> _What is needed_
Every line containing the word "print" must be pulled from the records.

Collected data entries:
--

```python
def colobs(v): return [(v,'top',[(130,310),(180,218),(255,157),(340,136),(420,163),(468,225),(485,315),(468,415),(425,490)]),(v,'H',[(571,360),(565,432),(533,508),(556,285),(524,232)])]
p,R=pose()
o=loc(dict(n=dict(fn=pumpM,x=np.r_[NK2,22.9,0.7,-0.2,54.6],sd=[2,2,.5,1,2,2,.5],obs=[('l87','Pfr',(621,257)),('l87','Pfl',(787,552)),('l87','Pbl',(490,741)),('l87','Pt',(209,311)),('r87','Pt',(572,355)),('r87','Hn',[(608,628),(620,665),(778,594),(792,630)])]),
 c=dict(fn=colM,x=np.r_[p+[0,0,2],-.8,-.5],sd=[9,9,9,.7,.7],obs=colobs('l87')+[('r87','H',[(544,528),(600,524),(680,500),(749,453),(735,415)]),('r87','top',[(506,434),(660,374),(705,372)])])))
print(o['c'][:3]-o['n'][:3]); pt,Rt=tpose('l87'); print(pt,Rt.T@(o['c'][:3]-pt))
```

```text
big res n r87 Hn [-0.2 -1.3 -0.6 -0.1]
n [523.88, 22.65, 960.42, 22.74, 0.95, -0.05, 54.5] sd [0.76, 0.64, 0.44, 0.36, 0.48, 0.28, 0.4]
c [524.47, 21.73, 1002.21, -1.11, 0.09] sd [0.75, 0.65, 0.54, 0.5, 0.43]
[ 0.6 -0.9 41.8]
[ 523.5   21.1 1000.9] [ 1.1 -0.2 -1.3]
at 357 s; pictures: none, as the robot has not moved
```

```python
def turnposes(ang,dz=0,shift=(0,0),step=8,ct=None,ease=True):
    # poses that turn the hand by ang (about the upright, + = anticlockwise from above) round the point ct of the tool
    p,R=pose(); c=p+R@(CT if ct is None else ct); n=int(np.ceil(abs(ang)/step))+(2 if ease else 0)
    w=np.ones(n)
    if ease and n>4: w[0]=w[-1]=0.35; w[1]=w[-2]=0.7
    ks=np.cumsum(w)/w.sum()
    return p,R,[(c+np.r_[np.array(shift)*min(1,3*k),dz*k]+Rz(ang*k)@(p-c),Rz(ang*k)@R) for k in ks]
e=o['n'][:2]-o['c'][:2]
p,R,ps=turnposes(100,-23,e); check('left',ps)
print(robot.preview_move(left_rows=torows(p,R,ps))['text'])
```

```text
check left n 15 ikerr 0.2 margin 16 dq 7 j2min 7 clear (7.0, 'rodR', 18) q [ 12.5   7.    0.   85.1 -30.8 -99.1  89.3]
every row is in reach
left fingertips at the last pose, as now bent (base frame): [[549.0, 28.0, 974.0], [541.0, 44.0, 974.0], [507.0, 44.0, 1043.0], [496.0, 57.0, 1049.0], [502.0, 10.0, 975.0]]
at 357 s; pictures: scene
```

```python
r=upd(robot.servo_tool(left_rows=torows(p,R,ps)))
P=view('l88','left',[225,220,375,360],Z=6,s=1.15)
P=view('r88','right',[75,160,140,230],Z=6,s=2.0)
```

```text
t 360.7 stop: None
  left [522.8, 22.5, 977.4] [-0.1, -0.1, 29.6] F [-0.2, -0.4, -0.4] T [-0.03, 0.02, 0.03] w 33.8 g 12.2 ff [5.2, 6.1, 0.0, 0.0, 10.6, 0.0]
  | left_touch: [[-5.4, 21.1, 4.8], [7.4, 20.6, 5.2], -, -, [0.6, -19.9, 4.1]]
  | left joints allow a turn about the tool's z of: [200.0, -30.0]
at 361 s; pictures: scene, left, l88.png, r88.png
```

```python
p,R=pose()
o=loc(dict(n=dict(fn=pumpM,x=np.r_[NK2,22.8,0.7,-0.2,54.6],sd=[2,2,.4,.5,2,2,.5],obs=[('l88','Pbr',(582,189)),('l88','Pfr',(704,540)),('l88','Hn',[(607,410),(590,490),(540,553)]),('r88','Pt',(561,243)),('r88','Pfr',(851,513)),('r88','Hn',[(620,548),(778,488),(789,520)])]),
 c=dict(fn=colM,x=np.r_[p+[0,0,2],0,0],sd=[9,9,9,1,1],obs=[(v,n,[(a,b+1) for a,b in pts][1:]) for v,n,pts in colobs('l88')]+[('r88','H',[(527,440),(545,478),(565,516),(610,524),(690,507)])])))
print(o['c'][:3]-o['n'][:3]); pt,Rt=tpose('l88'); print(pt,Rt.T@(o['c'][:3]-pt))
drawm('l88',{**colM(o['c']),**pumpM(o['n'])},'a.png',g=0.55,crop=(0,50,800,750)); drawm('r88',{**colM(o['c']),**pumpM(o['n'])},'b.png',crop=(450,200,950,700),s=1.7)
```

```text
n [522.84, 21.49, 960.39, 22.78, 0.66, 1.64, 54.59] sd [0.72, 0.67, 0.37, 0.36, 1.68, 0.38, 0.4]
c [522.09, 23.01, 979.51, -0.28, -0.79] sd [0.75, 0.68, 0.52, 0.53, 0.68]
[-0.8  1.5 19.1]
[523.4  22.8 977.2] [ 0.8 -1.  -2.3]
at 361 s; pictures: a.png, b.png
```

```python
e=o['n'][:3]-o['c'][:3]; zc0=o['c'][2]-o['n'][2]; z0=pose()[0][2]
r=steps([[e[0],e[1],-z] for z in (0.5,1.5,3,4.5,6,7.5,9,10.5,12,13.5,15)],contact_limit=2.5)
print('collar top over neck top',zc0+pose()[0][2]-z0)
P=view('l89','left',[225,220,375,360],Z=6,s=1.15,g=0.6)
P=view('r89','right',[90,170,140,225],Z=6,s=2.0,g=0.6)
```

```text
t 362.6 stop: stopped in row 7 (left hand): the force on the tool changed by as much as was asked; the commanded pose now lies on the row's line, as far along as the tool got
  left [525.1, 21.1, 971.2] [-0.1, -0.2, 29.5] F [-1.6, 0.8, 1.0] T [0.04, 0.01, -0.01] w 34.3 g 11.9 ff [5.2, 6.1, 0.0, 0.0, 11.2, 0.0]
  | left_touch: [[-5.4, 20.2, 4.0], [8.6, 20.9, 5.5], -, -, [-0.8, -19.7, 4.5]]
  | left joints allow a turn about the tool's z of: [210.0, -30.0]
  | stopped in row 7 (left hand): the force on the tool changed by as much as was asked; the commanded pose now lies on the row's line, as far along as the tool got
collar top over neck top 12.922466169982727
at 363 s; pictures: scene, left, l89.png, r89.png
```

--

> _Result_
print(o['c'][:3]-o['n'][:3]); pt,Rt=tpose('l87'); print(pt,Rt.T@(o['c'][:3]-pt))
print(robot.preview_move(left_rows=torows(p,R,ps))['text'])
print(o['c'][:3]-o['n'][:3]); pt,Rt=tpose('l88'); print(pt,Rt.T@(o['c'][:3]-pt))
print('collar top over neck top',zc0+pose()[0][2]-z0)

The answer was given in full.